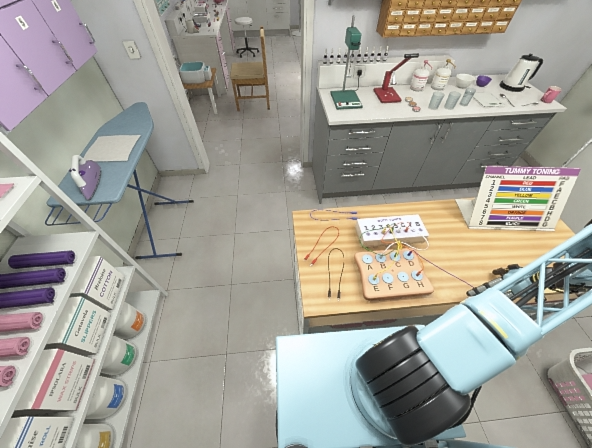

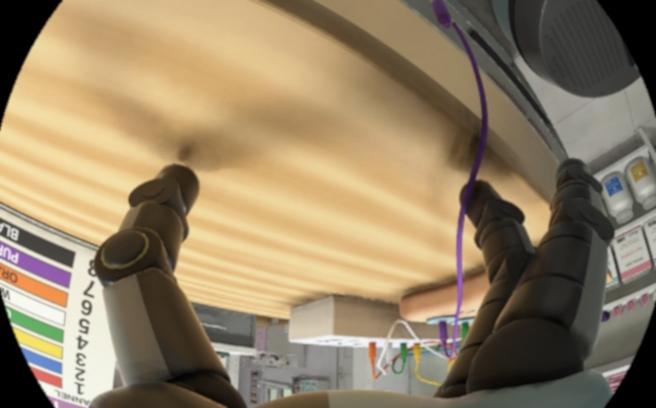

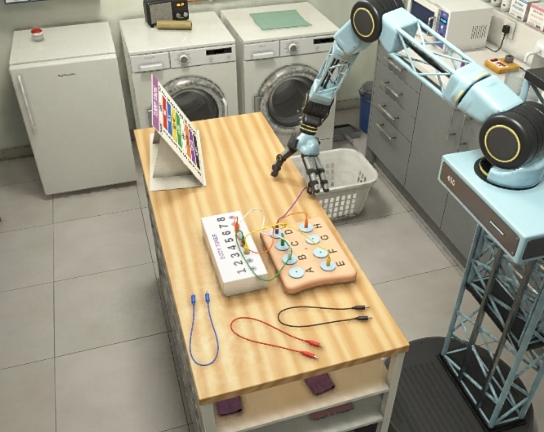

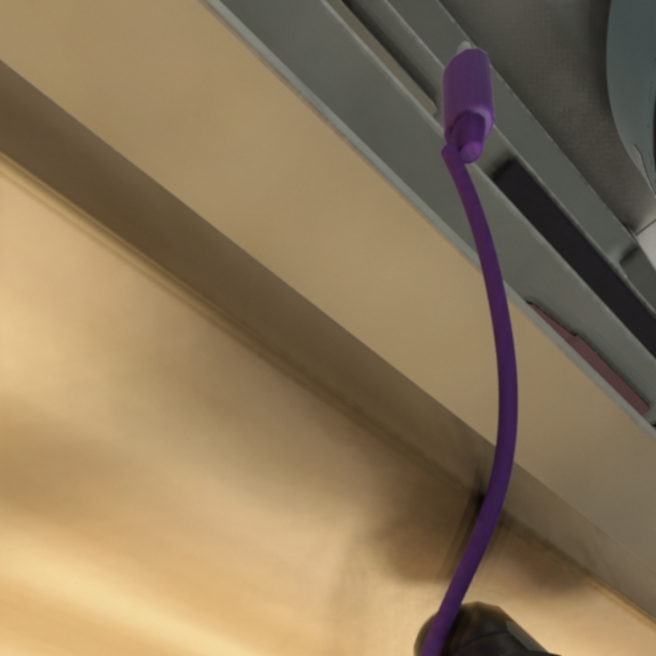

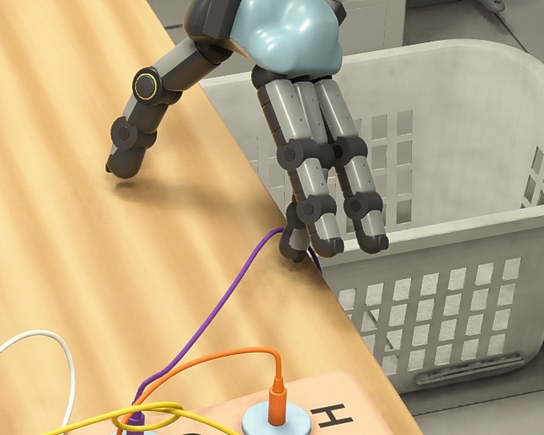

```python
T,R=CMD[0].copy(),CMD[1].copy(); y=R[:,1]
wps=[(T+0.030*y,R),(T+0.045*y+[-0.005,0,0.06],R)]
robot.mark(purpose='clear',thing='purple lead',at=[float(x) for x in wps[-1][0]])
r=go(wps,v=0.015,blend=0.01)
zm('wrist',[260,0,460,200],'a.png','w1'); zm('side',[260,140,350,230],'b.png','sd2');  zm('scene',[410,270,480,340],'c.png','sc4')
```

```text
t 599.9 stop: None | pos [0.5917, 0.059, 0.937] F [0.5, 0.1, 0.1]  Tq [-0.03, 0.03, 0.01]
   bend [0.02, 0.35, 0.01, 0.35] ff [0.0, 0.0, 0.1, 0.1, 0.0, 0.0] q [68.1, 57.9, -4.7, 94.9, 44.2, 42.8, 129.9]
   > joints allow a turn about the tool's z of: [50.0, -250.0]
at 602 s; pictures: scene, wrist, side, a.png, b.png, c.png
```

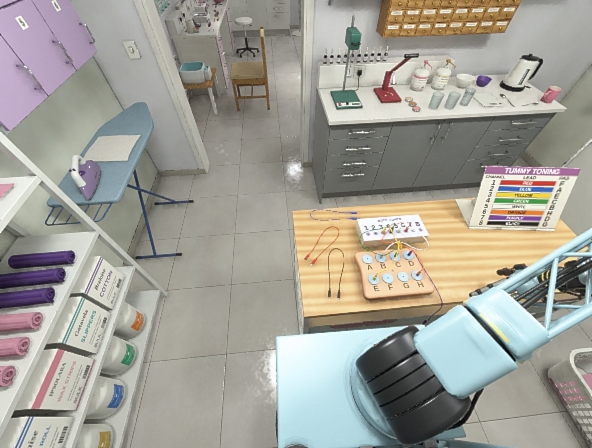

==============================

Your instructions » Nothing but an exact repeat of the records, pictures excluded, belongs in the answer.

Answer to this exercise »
```python
T,R=CMD[0].copy(),CMD[1].copy(); y=R[:,1]
wps=[(T+0.030*y,R),(T+0.045*y+[-0.005,0,0.06],R)]
robot.mark(purpose='clear',thing='purple lead',at=[float(x) for x in wps[-1][0]])
r=go(wps,v=0.015,blend=0.01)
zm('wrist',[260,0,460,200],'a.png','w1'); zm('side',[260,140,350,230],'b.png','sd2');  zm('scene',[410,270,480,340],'c.png','sc4')
```

```text
t 599.9 stop: None | pos [0.5917, 0.059, 0.937] F [0.5, 0.1, 0.1]  Tq [-0.03, 0.03, 0.01]
   bend [0.02, 0.35, 0.01, 0.35] ff [0.0, 0.0, 0.1, 0.1, 0.0, 0.0] q [68.1, 57.9, -4.7, 94.9, 44.2, 42.8, 129.9]
   > joints allow a turn about the tool's z of: [50.0, -250.0]
at 602 s; pictures: scene, wrist, side, a.png, b.png, c.png
```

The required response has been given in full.